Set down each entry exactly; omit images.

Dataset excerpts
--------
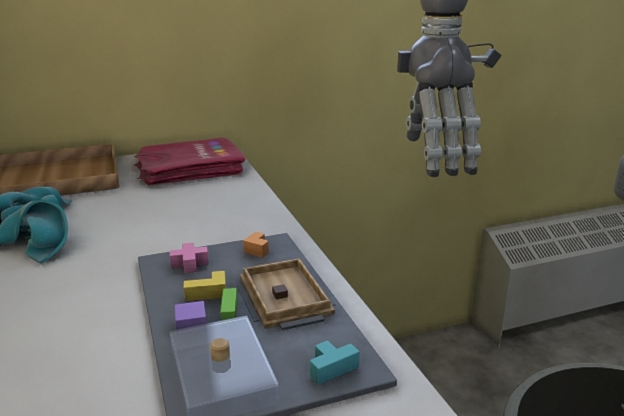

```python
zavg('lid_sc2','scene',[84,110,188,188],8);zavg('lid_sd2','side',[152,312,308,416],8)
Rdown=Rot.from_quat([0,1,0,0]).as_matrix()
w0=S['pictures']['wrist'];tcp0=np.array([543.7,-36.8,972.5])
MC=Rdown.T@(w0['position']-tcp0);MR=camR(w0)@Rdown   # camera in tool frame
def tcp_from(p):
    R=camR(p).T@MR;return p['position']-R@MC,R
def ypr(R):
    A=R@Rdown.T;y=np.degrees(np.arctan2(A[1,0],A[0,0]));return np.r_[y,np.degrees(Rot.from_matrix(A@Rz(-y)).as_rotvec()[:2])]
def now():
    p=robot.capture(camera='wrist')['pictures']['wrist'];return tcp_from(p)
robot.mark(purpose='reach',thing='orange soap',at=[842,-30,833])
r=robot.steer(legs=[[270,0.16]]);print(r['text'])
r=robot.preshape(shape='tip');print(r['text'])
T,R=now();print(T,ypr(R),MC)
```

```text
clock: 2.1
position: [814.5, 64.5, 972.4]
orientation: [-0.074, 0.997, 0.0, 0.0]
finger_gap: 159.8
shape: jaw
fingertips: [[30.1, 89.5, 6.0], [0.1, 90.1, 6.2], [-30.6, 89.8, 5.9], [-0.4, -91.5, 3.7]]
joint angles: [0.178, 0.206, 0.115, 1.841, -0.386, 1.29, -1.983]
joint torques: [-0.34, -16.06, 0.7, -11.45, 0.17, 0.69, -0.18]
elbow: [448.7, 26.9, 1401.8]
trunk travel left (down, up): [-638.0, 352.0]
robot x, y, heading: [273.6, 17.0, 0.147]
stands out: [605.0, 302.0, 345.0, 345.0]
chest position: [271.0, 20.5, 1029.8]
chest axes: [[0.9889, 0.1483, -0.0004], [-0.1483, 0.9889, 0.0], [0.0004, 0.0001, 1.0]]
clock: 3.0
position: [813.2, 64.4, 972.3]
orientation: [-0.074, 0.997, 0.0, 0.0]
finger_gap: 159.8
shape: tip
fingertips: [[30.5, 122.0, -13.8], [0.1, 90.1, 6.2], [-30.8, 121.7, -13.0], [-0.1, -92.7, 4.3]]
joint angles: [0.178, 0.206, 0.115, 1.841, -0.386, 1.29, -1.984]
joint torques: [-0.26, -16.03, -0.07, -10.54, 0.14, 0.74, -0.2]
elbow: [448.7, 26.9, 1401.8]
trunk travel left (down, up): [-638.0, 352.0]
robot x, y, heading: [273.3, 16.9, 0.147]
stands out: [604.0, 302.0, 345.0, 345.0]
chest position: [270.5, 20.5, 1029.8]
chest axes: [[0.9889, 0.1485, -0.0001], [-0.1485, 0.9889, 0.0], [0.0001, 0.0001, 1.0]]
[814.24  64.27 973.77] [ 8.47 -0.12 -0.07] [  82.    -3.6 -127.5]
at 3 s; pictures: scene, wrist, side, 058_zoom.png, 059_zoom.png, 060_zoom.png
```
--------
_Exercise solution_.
```python
zavg('lid_sc2','scene',[84,110,188,188],8);zavg('lid_sd2','side',[152,312,308,416],8)
Rdown=Rot.from_quat([0,1,0,0]).as_matrix()
w0=S['pictures']['wrist'];tcp0=np.array([543.7,-36.8,972.5])
MC=Rdown.T@(w0['position']-tcp0);MR=camR(w0)@Rdown   # camera in tool frame
def tcp_from(p):
    R=camR(p).T@MR;return p['position']-R@MC,R
def ypr(R):
    A=R@Rdown.T;y=np.degrees(np.arctan2(A[1,0],A[0,0]));return np.r_[y,np.degrees(Rot.from_matrix(A@Rz(-y)).as_rotvec()[:2])]
def now():
    p=robot.capture(camera='wrist')['pictures']['wrist'];return tcp_from(p)
robot.mark(purpose='reach',thing='orange soap',at=[842,-30,833])
r=robot.steer(legs=[[270,0.16]]);print(r['text'])
r=robot.preshape(shape='tip');print(r['text'])
T,R=now();print(T,ypr(R),MC)
```

```text
clock: 2.1
position: [814.5, 64.5, 972.4]
orientation: [-0.074, 0.997, 0.0, 0.0]
finger_gap: 159.8
shape: jaw
fingertips: [[30.1, 89.5, 6.0], [0.1, 90.1, 6.2], [-30.6, 89.8, 5.9], [-0.4, -91.5, 3.7]]
joint angles: [0.178, 0.206, 0.115, 1.841, -0.386, 1.29, -1.983]
joint torques: [-0.34, -16.06, 0.7, -11.45, 0.17, 0.69, -0.18]
elbow: [448.7, 26.9, 1401.8]
trunk travel left (down, up): [-638.0, 352.0]
robot x, y, heading: [273.6, 17.0, 0.147]
stands out: [605.0, 302.0, 345.0, 345.0]
chest position: [271.0, 20.5, 1029.8]
chest axes: [[0.9889, 0.1483, -0.0004], [-0.1483, 0.9889, 0.0], [0.0004, 0.0001, 1.0]]
clock: 3.0
position: [813.2, 64.4, 972.3]
orientation: [-0.074, 0.997, 0.0, 0.0]
finger_gap: 159.8
shape: tip
fingertips: [[30.5, 122.0, -13.8], [0.1, 90.1, 6.2], [-30.8, 121.7, -13.0], [-0.1, -92.7, 4.3]]
joint angles: [0.178, 0.206, 0.115, 1.841, -0.386, 1.29, -1.984]
joint torques: [-0.26, -16.03, -0.07, -10.54, 0.14, 0.74, -0.2]
elbow: [448.7, 26.9, 1401.8]
trunk travel left (down, up): [-638.0, 352.0]
robot x, y, heading: [273.3, 16.9, 0.147]
stands out: [604.0, 302.0, 345.0, 345.0]
chest position: [270.5, 20.5, 1029.8]
chest axes: [[0.9889, 0.1485, -0.0001], [-0.1485, 0.9889, 0.0], [0.0001, 0.0001, 1.0]]
[814.24  64.27 973.77] [ 8.47 -0.12 -0.07] [  82.    -3.6 -127.5]
at 3 s; pictures: scene, wrist, side, 058_zoom.png, 059_zoom.png, 060_zoom.png
```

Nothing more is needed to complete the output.